Depending on the fluidizing and heating conditions, the treating reagent powder will often clog the fluidizing gas inlet to interfere with normal fluidization. In order to evade this, coarse particles (5 to 20 mesh-pass ones) of a refractory such as alumina may be disposed between the gas inlet and the treating reagent powder.

(Fluidizing Gas)

The fluidizing gas for use in the present invention is preferably an inert gas which reacts with neither the treating reagents nor the material being treated while in contact with these. Above all, argon gas of ordinary purity is generally used.
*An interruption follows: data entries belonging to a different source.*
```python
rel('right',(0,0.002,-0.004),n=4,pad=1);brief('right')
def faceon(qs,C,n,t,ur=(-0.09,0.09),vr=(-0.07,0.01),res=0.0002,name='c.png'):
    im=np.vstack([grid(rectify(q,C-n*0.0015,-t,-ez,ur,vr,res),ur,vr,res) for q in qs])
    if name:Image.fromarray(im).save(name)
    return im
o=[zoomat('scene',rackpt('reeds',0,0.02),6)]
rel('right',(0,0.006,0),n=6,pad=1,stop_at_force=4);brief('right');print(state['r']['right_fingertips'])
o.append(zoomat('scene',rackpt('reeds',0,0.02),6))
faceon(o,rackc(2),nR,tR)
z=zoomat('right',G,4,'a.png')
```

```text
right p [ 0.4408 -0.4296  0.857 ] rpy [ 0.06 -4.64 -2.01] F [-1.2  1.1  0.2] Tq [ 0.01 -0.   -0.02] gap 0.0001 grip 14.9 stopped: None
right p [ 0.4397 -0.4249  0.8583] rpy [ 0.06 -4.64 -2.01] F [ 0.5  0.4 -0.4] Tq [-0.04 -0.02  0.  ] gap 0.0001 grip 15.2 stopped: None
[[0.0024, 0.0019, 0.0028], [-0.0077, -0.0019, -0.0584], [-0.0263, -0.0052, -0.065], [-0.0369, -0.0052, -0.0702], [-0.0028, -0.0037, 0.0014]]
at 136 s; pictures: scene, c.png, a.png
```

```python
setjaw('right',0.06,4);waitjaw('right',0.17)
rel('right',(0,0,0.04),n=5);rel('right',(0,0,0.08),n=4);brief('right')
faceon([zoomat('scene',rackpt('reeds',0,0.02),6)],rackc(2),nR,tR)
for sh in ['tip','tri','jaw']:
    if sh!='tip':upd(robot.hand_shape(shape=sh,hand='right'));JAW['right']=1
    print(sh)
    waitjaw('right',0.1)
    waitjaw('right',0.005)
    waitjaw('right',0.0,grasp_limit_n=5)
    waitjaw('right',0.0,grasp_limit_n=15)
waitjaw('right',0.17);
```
The fluidizing gas is introduced into the fluidized bed furnace under a predetermined pressure and at a predetermined flow rate. As a result, the treating reagent powder is blown upward in the furnace without dropping downward due to the pressure of the fluidizing gas that is continuously introduced into the furnace, resulting in that the powder is floating to form a fluidized bed in the furnace. However, if the flow rate of the fluidizing gas is too small, the treating reagent will often adhere onto the surface of the material being treated. Therefore, it is preferable that the flow rate of the fluidizing gas is not smaller than 2 ml/min. On the contrary, if the flow rate is too large, great fluidization occurs to cause great bubbling in the furnace whereby much labor is needed for the operation. Accordingly, the uppermost limit of the flow rate is preferably 700 ml/min. The pressure of the fluidizing gas is desirably from 0.5 to 2 kgf/cm2 in view of the easiness in handling it.

(Heating Step)

In the heating step of the present invention, a fluidized bed as a heating medium is heated. Any means for heating the fluidized bed furnace may be employed. For example, the fluidized bed furnace having therein the fluidized bed may be inserted into an external heater, such as an electric furnace, and heated by external heat.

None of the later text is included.